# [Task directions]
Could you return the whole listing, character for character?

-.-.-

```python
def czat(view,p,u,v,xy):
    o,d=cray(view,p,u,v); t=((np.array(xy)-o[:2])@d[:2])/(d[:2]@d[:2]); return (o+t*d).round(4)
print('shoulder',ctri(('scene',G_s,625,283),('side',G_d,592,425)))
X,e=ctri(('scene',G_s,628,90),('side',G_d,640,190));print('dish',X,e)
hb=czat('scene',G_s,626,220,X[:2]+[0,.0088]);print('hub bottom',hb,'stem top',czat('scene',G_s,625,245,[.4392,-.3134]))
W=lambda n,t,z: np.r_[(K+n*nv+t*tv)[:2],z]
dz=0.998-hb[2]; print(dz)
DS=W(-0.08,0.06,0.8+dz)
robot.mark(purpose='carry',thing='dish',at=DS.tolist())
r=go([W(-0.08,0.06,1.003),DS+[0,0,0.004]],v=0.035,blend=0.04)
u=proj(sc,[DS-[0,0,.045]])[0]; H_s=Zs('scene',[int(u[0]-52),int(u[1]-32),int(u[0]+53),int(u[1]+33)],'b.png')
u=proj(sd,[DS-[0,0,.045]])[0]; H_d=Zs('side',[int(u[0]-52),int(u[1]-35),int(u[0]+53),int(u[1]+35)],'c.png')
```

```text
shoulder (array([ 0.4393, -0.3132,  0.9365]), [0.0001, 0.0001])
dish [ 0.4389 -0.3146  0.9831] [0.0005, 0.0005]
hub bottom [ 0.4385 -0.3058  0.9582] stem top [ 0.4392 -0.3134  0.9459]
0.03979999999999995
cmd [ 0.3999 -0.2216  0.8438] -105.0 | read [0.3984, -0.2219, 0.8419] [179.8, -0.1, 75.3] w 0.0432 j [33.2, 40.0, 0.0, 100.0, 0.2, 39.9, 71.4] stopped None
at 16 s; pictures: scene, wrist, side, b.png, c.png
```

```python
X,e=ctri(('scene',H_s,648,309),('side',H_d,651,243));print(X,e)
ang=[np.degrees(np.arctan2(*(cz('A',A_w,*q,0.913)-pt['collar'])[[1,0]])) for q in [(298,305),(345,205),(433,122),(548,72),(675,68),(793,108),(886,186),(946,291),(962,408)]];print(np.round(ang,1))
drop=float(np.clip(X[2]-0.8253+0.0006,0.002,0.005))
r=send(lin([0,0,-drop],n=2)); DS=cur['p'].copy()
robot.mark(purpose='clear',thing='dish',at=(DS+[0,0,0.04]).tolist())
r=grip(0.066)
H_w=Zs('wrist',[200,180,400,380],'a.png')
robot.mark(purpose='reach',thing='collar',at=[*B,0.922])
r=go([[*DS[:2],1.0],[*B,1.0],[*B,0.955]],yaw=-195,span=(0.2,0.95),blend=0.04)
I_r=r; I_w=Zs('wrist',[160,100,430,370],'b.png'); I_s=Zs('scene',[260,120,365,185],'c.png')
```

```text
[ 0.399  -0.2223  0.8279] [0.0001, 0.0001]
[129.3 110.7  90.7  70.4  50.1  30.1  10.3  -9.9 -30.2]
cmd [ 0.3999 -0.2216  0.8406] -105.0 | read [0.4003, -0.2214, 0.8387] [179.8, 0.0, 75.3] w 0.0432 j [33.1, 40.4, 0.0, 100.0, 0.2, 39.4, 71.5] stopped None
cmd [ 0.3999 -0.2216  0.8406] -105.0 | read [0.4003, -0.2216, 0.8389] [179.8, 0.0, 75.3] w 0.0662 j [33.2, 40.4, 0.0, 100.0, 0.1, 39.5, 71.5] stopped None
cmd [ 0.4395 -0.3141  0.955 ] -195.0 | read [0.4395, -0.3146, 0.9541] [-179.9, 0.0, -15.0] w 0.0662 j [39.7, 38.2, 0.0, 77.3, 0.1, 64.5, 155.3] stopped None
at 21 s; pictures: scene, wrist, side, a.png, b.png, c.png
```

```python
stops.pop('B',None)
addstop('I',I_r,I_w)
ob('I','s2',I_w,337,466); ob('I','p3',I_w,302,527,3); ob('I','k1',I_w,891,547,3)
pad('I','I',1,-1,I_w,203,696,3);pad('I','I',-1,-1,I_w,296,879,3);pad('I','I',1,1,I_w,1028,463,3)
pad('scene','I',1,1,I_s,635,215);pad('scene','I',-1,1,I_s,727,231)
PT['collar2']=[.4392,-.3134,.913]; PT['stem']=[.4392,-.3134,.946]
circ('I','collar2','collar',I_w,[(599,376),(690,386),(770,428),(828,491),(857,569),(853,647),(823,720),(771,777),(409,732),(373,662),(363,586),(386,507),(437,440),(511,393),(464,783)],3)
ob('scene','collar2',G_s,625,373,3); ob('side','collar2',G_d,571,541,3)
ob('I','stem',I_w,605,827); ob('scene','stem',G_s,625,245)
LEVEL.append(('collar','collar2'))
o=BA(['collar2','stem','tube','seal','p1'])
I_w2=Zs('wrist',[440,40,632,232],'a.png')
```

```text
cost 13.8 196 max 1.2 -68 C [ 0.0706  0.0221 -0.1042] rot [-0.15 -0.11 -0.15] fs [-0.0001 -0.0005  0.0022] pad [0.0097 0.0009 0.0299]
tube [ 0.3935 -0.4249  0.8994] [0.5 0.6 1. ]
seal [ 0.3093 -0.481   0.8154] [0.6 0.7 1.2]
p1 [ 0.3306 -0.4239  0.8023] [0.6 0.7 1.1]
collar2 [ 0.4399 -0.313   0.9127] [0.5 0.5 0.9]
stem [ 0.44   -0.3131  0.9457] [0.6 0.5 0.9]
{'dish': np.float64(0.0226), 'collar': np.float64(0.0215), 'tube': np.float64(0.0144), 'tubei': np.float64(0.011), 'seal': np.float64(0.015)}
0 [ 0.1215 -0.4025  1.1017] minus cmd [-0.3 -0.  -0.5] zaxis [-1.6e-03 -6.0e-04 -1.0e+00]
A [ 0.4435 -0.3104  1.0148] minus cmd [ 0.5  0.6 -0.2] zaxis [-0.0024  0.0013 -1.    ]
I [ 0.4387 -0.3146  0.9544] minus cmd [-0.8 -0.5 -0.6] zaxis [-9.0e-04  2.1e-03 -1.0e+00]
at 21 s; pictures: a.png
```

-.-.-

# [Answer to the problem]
```python
def czat(view,p,u,v,xy):
    o,d=cray(view,p,u,v); t=((np.array(xy)-o[:2])@d[:2])/(d[:2]@d[:2]); return (o+t*d).round(4)
print('shoulder',ctri(('scene',G_s,625,283),('side',G_d,592,425)))
X,e=ctri(('scene',G_s,628,90),('side',G_d,640,190));print('dish',X,e)
hb=czat('scene',G_s,626,220,X[:2]+[0,.0088]);print('hub bottom',hb,'stem top',czat('scene',G_s,625,245,[.4392,-.3134]))
W=lambda n,t,z: np.r_[(K+n*nv+t*tv)[:2],z]
dz=0.998-hb[2]; print(dz)
DS=W(-0.08,0.06,0.8+dz)
robot.mark(purpose='carry',thing='dish',at=DS.tolist())
r=go([W(-0.08,0.06,1.003),DS+[0,0,0.004]],v=0.035,blend=0.04)
u=proj(sc,[DS-[0,0,.045]])[0]; H_s=Zs('scene',[int(u[0]-52),int(u[1]-32),int(u[0]+53),int(u[1]+33)],'b.png')
u=proj(sd,[DS-[0,0,.045]])[0]; H_d=Zs('side',[int(u[0]-52),int(u[1]-35),int(u[0]+53),int(u[1]+35)],'c.png')
```

```text
shoulder (array([ 0.4393, -0.3132,  0.9365]), [0.0001, 0.0001])
dish [ 0.4389 -0.3146  0.9831] [0.0005, 0.0005]
hub bottom [ 0.4385 -0.3058  0.9582] stem top [ 0.4392 -0.3134  0.9459]
0.03979999999999995
cmd [ 0.3999 -0.2216  0.8438] -105.0 | read [0.3984, -0.2219, 0.8419] [179.8, -0.1, 75.3] w 0.0432 j [33.2, 40.0, 0.0, 100.0, 0.2, 39.9, 71.4] stopped None
at 16 s; pictures: scene, wrist, side, b.png, c.png
```

```python
X,e=ctri(('scene',H_s,648,309),('side',H_d,651,243));print(X,e)
ang=[np.degrees(np.arctan2(*(cz('A',A_w,*q,0.913)-pt['collar'])[[1,0]])) for q in [(298,305),(345,205),(433,122),(548,72),(675,68),(793,108),(886,186),(946,291),(962,408)]];print(np.round(ang,1))
drop=float(np.clip(X[2]-0.8253+0.0006,0.002,0.005))
r=send(lin([0,0,-drop],n=2)); DS=cur['p'].copy()
robot.mark(purpose='clear',thing='dish',at=(DS+[0,0,0.04]).tolist())
r=grip(0.066)
H_w=Zs('wrist',[200,180,400,380],'a.png')
robot.mark(purpose='reach',thing='collar',at=[*B,0.922])
r=go([[*DS[:2],1.0],[*B,1.0],[*B,0.955]],yaw=-195,span=(0.2,0.95),blend=0.04)
I_r=r; I_w=Zs('wrist',[160,100,430,370],'b.png'); I_s=Zs('scene',[260,120,365,185],'c.png')
```

```text
[ 0.399  -0.2223  0.8279] [0.0001, 0.0001]
[129.3 110.7  90.7  70.4  50.1  30.1  10.3  -9.9 -30.2]
cmd [ 0.3999 -0.2216  0.8406] -105.0 | read [0.4003, -0.2214, 0.8387] [179.8, 0.0, 75.3] w 0.0432 j [33.1, 40.4, 0.0, 100.0, 0.2, 39.4, 71.5] stopped None
cmd [ 0.3999 -0.2216  0.8406] -105.0 | read [0.4003, -0.2216, 0.8389] [179.8, 0.0, 75.3] w 0.0662 j [33.2, 40.4, 0.0, 100.0, 0.1, 39.5, 71.5] stopped None
cmd [ 0.4395 -0.3141  0.955 ] -195.0 | read [0.4395, -0.3146, 0.9541] [-179.9, 0.0, -15.0] w 0.0662 j [39.7, 38.2, 0.0, 77.3, 0.1, 64.5, 155.3] stopped None
at 21 s; pictures: scene, wrist, side, a.png, b.png, c.png
```

```python
stops.pop('B',None)
addstop('I',I_r,I_w)
ob('I','s2',I_w,337,466); ob('I','p3',I_w,302,527,3); ob('I','k1',I_w,891,547,3)
pad('I','I',1,-1,I_w,203,696,3);pad('I','I',-1,-1,I_w,296,879,3);pad('I','I',1,1,I_w,1028,463,3)
pad('scene','I',1,1,I_s,635,215);pad('scene','I',-1,1,I_s,727,231)
PT['collar2']=[.4392,-.3134,.913]; PT['stem']=[.4392,-.3134,.946]
circ('I','collar2','collar',I_w,[(599,376),(690,386),(770,428),(828,491),(857,569),(853,647),(823,720),(771,777),(409,732),(373,662),(363,586),(386,507),(437,440),(511,393),(464,783)],3)
ob('scene','collar2',G_s,625,373,3); ob('side','collar2',G_d,571,541,3)
ob('I','stem',I_w,605,827); ob('scene','stem',G_s,625,245)
LEVEL.append(('collar','collar2'))
o=BA(['collar2','stem','tube','seal','p1'])
I_w2=Zs('wrist',[440,40,632,232],'a.png')
```

```text
cost 13.8 196 max 1.2 -68 C [ 0.0706  0.0221 -0.1042] rot [-0.15 -0.11 -0.15] fs [-0.0001 -0.0005  0.0022] pad [0.0097 0.0009 0.0299]
tube [ 0.3935 -0.4249  0.8994] [0.5 0.6 1. ]
seal [ 0.3093 -0.481   0.8154] [0.6 0.7 1.2]
p1 [ 0.3306 -0.4239  0.8023] [0.6 0.7 1.1]
collar2 [ 0.4399 -0.313   0.9127] [0.5 0.5 0.9]
stem [ 0.44   -0.3131  0.9457] [0.6 0.5 0.9]
{'dish': np.float64(0.0226), 'collar': np.float64(0.0215), 'tube': np.float64(0.0144), 'tubei': np.float64(0.011), 'seal': np.float64(0.015)}
0 [ 0.1215 -0.4025  1.1017] minus cmd [-0.3 -0.  -0.5] zaxis [-1.6e-03 -6.0e-04 -1.0e+00]
A [ 0.4435 -0.3104  1.0148] minus cmd [ 0.5  0.6 -0.2] zaxis [-0.0024  0.0013 -1.    ]
I [ 0.4387 -0.3146  0.9544] minus cmd [-0.8 -0.5 -0.6] zaxis [-9.0e-04  2.1e-03 -1.0e+00]
at 21 s; pictures: a.png
```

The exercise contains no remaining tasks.